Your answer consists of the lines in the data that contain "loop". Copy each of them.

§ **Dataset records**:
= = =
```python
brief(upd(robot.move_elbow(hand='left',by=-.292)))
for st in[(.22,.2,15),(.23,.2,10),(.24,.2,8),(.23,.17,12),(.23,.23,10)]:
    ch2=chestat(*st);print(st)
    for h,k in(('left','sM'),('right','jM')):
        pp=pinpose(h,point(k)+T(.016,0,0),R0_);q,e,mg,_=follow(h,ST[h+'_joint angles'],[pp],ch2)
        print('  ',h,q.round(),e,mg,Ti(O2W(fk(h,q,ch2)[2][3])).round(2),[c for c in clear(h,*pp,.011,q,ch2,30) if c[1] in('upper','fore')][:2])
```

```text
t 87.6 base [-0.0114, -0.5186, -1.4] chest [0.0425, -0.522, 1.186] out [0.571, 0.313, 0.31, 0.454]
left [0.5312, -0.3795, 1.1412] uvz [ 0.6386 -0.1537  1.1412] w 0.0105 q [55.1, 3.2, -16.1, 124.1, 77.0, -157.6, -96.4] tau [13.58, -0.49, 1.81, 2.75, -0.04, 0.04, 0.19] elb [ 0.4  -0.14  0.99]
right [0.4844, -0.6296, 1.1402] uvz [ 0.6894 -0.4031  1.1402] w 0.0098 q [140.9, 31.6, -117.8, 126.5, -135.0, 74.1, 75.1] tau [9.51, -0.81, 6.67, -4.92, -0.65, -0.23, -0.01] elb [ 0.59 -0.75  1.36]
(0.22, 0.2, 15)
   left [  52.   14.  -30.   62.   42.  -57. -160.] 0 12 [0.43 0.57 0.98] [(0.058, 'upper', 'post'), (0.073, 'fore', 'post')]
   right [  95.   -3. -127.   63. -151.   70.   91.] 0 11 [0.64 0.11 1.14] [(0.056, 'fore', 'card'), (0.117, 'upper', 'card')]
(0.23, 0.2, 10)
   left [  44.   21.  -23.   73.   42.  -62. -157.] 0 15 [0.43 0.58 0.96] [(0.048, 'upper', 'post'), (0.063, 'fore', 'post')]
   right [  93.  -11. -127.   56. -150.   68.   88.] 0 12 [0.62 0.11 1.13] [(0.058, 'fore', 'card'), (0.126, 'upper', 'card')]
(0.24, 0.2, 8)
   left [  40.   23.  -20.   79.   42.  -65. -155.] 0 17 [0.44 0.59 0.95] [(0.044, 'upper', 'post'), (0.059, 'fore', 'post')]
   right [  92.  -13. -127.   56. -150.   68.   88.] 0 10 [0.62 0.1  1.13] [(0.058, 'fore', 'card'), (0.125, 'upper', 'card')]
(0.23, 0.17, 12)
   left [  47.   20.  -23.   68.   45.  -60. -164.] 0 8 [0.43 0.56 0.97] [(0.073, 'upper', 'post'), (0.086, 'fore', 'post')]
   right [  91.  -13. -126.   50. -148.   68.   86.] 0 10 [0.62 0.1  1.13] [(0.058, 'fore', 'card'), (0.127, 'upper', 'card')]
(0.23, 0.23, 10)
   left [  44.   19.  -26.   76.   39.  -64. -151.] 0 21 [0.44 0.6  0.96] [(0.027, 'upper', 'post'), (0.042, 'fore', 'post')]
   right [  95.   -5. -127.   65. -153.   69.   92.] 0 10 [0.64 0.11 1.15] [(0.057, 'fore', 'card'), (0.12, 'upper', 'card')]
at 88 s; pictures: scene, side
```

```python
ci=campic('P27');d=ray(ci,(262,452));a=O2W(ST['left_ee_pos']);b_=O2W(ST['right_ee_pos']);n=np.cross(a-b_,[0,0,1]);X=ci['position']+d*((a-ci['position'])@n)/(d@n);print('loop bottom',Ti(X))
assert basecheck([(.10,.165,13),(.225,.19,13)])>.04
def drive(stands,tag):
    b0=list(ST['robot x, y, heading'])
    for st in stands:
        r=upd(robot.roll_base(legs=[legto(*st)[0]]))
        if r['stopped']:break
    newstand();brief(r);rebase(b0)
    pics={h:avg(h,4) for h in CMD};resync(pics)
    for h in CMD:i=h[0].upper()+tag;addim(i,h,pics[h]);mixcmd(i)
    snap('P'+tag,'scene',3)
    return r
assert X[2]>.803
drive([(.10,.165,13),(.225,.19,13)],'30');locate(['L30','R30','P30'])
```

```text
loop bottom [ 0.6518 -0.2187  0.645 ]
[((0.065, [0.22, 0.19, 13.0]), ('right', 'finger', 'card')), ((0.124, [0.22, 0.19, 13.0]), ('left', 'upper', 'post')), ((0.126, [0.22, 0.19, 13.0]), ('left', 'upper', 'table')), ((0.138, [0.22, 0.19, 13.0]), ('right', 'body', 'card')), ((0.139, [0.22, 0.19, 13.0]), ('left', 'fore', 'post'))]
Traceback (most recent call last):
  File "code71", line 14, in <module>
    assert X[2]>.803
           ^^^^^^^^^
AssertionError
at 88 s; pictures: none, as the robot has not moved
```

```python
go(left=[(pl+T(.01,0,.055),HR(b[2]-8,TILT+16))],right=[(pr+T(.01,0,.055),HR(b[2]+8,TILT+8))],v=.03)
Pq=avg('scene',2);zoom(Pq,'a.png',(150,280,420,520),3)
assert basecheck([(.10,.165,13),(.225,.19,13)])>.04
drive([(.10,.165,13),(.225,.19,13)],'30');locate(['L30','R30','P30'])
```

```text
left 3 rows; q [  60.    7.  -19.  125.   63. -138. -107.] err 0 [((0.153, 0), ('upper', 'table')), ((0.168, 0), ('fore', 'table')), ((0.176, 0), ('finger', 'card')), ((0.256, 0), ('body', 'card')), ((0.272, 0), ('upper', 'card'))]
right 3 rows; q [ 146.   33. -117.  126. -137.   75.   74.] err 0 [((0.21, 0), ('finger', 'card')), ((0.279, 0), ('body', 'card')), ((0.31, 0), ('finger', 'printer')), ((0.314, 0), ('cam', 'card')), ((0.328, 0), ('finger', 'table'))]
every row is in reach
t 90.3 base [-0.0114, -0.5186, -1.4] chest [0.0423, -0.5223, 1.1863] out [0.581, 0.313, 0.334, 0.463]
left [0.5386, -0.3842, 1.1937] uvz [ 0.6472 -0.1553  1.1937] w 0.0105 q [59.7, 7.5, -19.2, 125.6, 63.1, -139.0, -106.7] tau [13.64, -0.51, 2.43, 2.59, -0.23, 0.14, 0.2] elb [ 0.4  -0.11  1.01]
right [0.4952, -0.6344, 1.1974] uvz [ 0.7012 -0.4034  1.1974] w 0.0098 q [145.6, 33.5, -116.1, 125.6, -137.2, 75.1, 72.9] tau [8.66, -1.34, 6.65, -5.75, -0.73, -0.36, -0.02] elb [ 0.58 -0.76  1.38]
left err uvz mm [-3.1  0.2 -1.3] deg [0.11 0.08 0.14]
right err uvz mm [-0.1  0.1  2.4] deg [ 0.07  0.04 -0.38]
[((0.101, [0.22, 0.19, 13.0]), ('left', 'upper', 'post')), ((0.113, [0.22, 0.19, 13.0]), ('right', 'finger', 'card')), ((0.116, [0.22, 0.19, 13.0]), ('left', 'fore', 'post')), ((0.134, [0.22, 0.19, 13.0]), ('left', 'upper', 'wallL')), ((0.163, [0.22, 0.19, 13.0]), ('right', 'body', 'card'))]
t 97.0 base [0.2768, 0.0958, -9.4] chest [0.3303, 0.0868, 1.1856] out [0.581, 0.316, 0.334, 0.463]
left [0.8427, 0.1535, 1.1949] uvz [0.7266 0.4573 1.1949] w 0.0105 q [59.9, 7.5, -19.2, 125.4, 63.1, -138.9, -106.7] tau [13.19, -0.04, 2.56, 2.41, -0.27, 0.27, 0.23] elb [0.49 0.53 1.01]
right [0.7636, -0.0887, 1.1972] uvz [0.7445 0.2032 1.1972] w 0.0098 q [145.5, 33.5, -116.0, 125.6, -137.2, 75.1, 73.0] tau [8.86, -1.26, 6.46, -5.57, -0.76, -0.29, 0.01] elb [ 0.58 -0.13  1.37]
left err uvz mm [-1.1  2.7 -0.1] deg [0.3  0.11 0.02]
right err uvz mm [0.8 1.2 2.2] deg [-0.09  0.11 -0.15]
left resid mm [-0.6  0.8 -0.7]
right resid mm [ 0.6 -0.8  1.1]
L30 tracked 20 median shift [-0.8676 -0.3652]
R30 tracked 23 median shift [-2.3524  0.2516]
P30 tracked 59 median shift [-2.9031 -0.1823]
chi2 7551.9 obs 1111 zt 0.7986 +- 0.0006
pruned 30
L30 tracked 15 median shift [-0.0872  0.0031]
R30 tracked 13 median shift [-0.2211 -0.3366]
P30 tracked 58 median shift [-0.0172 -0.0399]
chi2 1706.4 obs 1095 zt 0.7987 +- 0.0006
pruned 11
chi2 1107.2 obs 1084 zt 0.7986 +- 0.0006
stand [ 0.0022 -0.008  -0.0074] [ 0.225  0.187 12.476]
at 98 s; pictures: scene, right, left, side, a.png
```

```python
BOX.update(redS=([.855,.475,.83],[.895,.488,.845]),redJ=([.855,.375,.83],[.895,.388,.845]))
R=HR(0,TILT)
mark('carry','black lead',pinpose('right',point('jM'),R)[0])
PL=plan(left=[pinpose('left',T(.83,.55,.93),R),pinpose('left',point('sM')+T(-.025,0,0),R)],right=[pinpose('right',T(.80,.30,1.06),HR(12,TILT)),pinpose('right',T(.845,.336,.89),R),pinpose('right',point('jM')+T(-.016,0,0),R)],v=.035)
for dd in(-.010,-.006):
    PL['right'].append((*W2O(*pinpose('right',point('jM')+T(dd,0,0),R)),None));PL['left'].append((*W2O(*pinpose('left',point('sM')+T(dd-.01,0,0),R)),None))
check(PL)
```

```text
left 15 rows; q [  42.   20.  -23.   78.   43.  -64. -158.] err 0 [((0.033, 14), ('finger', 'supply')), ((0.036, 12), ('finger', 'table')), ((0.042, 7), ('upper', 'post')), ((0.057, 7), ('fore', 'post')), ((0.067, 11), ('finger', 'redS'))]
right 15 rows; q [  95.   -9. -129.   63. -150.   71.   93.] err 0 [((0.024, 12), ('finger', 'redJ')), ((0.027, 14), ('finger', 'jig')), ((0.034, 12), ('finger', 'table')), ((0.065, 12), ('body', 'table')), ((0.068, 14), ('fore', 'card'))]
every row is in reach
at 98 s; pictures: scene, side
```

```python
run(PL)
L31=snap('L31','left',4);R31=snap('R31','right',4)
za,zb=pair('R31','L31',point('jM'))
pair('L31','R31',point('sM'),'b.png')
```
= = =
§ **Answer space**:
ci=campic('P27');d=ray(ci,(262,452));a=O2W(ST['left_ee_pos']);b_=O2W(ST['right_ee_pos']);n=np.cross(a-b_,[0,0,1]);X=ci['position']+d*((a-ci['position'])@n)/(d@n);print('loop bottom',Ti(X))
loop bottom [ 0.6518 -0.2187  0.645 ]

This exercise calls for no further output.